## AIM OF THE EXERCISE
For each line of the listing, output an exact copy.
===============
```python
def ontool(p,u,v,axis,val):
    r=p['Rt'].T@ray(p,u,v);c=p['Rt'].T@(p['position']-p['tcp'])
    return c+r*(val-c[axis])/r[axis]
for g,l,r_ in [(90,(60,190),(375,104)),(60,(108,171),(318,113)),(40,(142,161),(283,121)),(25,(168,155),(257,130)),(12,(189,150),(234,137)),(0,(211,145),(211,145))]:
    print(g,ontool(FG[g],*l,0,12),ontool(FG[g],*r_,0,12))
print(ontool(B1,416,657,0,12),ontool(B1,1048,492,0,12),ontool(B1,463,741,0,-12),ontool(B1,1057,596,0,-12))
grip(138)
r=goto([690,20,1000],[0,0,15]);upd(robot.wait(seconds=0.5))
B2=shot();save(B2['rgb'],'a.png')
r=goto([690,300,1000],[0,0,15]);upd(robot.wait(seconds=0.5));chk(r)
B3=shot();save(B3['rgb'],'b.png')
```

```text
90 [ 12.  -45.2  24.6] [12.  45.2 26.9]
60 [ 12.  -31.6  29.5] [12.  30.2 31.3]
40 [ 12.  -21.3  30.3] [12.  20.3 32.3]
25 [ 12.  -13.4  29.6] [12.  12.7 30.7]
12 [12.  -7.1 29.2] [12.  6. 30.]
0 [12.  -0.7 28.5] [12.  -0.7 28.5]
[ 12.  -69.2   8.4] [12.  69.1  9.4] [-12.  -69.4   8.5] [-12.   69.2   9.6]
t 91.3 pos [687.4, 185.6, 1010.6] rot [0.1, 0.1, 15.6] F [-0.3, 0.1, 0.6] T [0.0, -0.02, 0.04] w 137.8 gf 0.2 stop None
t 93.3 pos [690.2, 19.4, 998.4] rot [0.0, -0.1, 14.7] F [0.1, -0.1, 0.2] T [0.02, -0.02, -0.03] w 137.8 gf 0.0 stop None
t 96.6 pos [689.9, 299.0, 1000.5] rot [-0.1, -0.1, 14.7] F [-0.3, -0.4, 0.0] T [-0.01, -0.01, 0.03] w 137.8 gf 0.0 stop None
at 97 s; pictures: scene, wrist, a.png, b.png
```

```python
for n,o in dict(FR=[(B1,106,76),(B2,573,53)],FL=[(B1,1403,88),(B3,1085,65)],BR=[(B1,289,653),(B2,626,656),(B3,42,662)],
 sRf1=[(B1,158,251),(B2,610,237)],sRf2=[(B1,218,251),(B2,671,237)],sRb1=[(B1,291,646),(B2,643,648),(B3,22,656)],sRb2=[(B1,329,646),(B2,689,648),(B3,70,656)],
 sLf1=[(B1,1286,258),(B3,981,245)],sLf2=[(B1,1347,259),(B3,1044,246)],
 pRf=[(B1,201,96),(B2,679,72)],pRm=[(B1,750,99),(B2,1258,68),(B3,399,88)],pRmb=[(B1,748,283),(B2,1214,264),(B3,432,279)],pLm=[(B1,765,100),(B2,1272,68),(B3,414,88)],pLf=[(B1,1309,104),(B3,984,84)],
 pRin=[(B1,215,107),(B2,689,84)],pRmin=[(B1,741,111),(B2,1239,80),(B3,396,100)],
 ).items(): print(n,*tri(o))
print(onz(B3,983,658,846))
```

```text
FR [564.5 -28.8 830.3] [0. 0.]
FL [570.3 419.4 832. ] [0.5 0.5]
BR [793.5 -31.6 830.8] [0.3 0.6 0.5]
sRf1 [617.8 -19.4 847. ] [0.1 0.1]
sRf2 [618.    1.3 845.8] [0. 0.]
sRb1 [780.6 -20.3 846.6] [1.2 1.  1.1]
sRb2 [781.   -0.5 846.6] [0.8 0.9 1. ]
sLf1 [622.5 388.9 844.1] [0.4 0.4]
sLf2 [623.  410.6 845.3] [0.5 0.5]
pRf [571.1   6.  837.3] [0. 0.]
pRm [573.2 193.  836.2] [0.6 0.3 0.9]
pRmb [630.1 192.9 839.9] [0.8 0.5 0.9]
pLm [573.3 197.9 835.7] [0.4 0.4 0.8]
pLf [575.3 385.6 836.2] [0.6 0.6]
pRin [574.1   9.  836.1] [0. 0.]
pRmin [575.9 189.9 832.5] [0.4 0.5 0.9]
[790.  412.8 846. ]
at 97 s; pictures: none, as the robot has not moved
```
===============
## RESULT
```python
def ontool(p,u,v,axis,val):
    r=p['Rt'].T@ray(p,u,v);c=p['Rt'].T@(p['position']-p['tcp'])
    return c+r*(val-c[axis])/r[axis]
for g,l,r_ in [(90,(60,190),(375,104)),(60,(108,171),(318,113)),(40,(142,161),(283,121)),(25,(168,155),(257,130)),(12,(189,150),(234,137)),(0,(211,145),(211,145))]:
    print(g,ontool(FG[g],*l,0,12),ontool(FG[g],*r_,0,12))
print(ontool(B1,416,657,0,12),ontool(B1,1048,492,0,12),ontool(B1,463,741,0,-12),ontool(B1,1057,596,0,-12))
grip(138)
r=goto([690,20,1000],[0,0,15]);upd(robot.wait(seconds=0.5))
B2=shot();save(B2['rgb'],'a.png')
r=goto([690,300,1000],[0,0,15]);upd(robot.wait(seconds=0.5));chk(r)
B3=shot();save(B3['rgb'],'b.png')
```

```text
90 [ 12.  -45.2  24.6] [12.  45.2 26.9]
60 [ 12.  -31.6  29.5] [12.  30.2 31.3]
40 [ 12.  -21.3  30.3] [12.  20.3 32.3]
25 [ 12.  -13.4  29.6] [12.  12.7 30.7]
12 [12.  -7.1 29.2] [12.  6. 30.]
0 [12.  -0.7 28.5] [12.  -0.7 28.5]
[ 12.  -69.2   8.4] [12.  69.1  9.4] [-12.  -69.4   8.5] [-12.   69.2   9.6]
t 91.3 pos [687.4, 185.6, 1010.6] rot [0.1, 0.1, 15.6] F [-0.3, 0.1, 0.6] T [0.0, -0.02, 0.04] w 137.8 gf 0.2 stop None
t 93.3 pos [690.2, 19.4, 998.4] rot [0.0, -0.1, 14.7] F [0.1, -0.1, 0.2] T [0.02, -0.02, -0.03] w 137.8 gf 0.0 stop None
t 96.6 pos [689.9, 299.0, 1000.5] rot [-0.1, -0.1, 14.7] F [-0.3, -0.4, 0.0] T [-0.01, -0.01, 0.03] w 137.8 gf 0.0 stop None
at 97 s; pictures: scene, wrist, a.png, b.png
```

```python
for n,o in dict(FR=[(B1,106,76),(B2,573,53)],FL=[(B1,1403,88),(B3,1085,65)],BR=[(B1,289,653),(B2,626,656),(B3,42,662)],
 sRf1=[(B1,158,251),(B2,610,237)],sRf2=[(B1,218,251),(B2,671,237)],sRb1=[(B1,291,646),(B2,643,648),(B3,22,656)],sRb2=[(B1,329,646),(B2,689,648),(B3,70,656)],
 sLf1=[(B1,1286,258),(B3,981,245)],sLf2=[(B1,1347,259),(B3,1044,246)],
 pRf=[(B1,201,96),(B2,679,72)],pRm=[(B1,750,99),(B2,1258,68),(B3,399,88)],pRmb=[(B1,748,283),(B2,1214,264),(B3,432,279)],pLm=[(B1,765,100),(B2,1272,68),(B3,414,88)],pLf=[(B1,1309,104),(B3,984,84)],
 pRin=[(B1,215,107),(B2,689,84)],pRmin=[(B1,741,111),(B2,1239,80),(B3,396,100)],
 ).items(): print(n,*tri(o))
print(onz(B3,983,658,846))
```

```text
FR [564.5 -28.8 830.3] [0. 0.]
FL [570.3 419.4 832. ] [0.5 0.5]
BR [793.5 -31.6 830.8] [0.3 0.6 0.5]
sRf1 [617.8 -19.4 847. ] [0.1 0.1]
sRf2 [618.    1.3 845.8] [0. 0.]
sRb1 [780.6 -20.3 846.6] [1.2 1.  1.1]
sRb2 [781.   -0.5 846.6] [0.8 0.9 1. ]
sLf1 [622.5 388.9 844.1] [0.4 0.4]
sLf2 [623.  410.6 845.3] [0.5 0.5]
pRf [571.1   6.  837.3] [0. 0.]
pRm [573.2 193.  836.2] [0.6 0.3 0.9]
pRmb [630.1 192.9 839.9] [0.8 0.5 0.9]
pLm [573.3 197.9 835.7] [0.4 0.4 0.8]
pLf [575.3 385.6 836.2] [0.6 0.6]
pRin [574.1   9.  836.1] [0. 0.]
pRmin [575.9 189.9 832.5] [0.4 0.5 0.9]
[790.  412.8 846. ]
at 97 s; pictures: none, as the robot has not moved
```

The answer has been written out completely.